Article Text
Abstract
Objective A functional MRI (fMRI) study to identify and localise the earliest neural changes, in a group of young premanifest Huntington’s disease (preHD) individuals, far from estimated clinical onset.
Methods Sixteen preHD, and 18 age/sex matched healthy participants were enrolled. All preHD subjects previously underwent the predictive genetic testing for HD, and did not present neurological signs consistent with HD clinical onset (UHDRS TMS score = 0). Cognitive evaluation of both groups of subjects did not reveal abnormalities. The subjects were submitted to volumetric MRI and fMRI, during the execution of the exogenous covert orienting of attention task. Considering the fMRI task (Posner paradigm) correlation analyses were restricted to the frontal oculomotor cortex identified by the means of a prosaccadic task. In preHD group, multiple regression analysis was performed between fMRI results and the probability to develop the disease onset in the next 5 years (p5HD).
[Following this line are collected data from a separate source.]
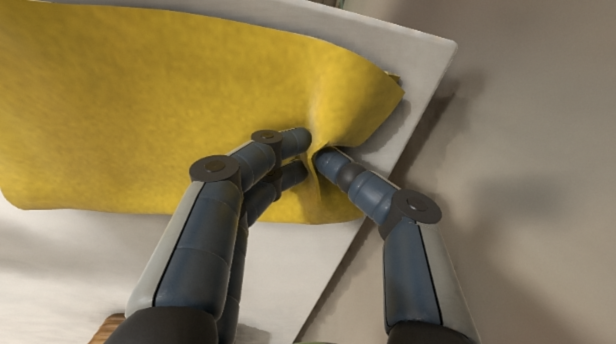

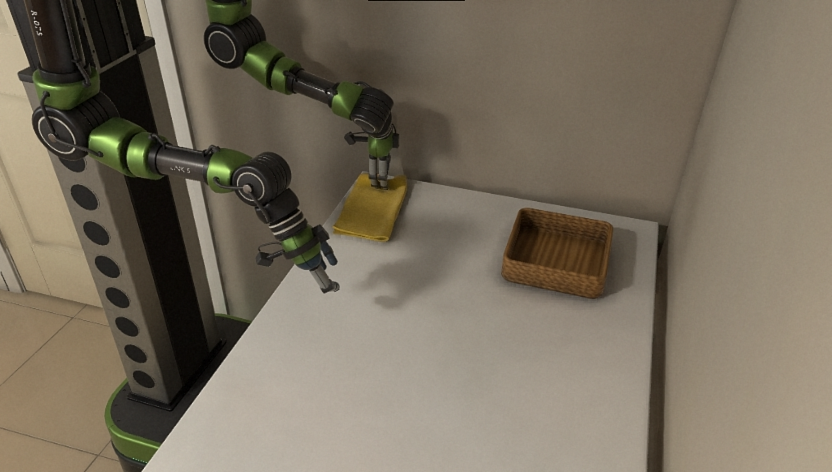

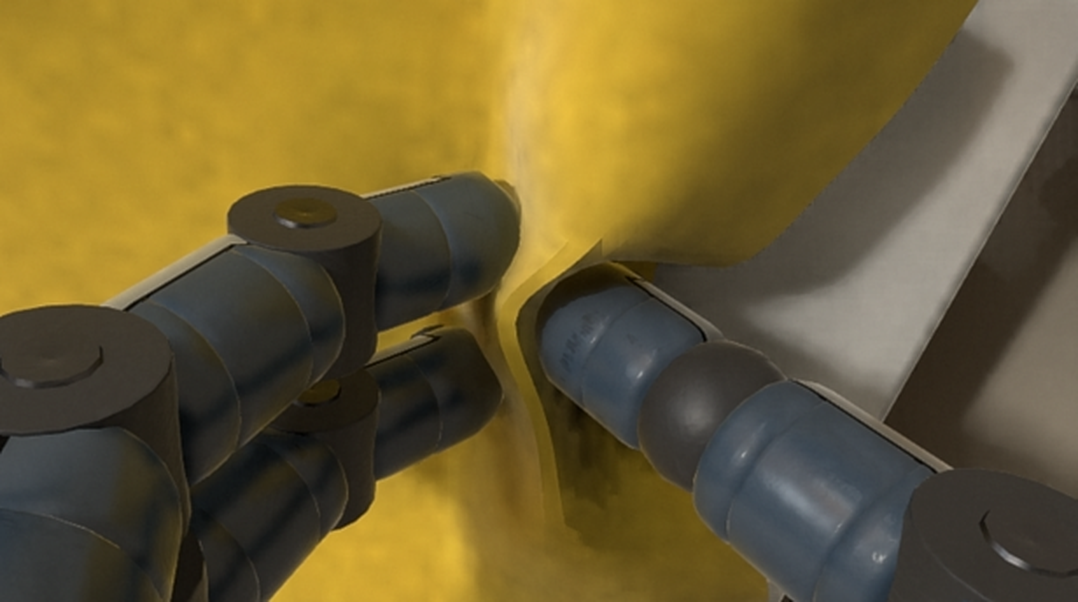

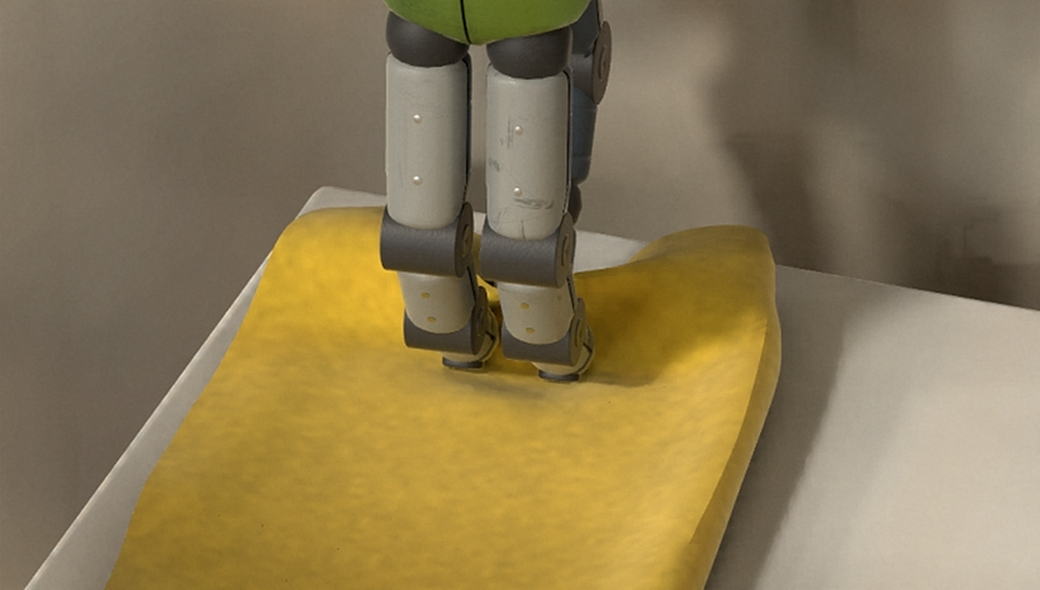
Results fMRI task behavioural performance did not differ between the two groups, while, mean BOLD signal changes of oculomotor frontal cortex was significantly different in the two groups, and, in preHD, correlates with p5HD (r2 = 0.52). A modest correlation (r2 = 0.29) was observed between right putamen volume and p5HD.
Conclusion fMRI activations in the right frontal cortex, correlates with p5HD in a group of preHD individuals very far from onset. This result needs to be confirmed in a larger cohort of preHD subjects enrolled in a longitudinal study, and could represent a possible fMRI biomarker for preHD.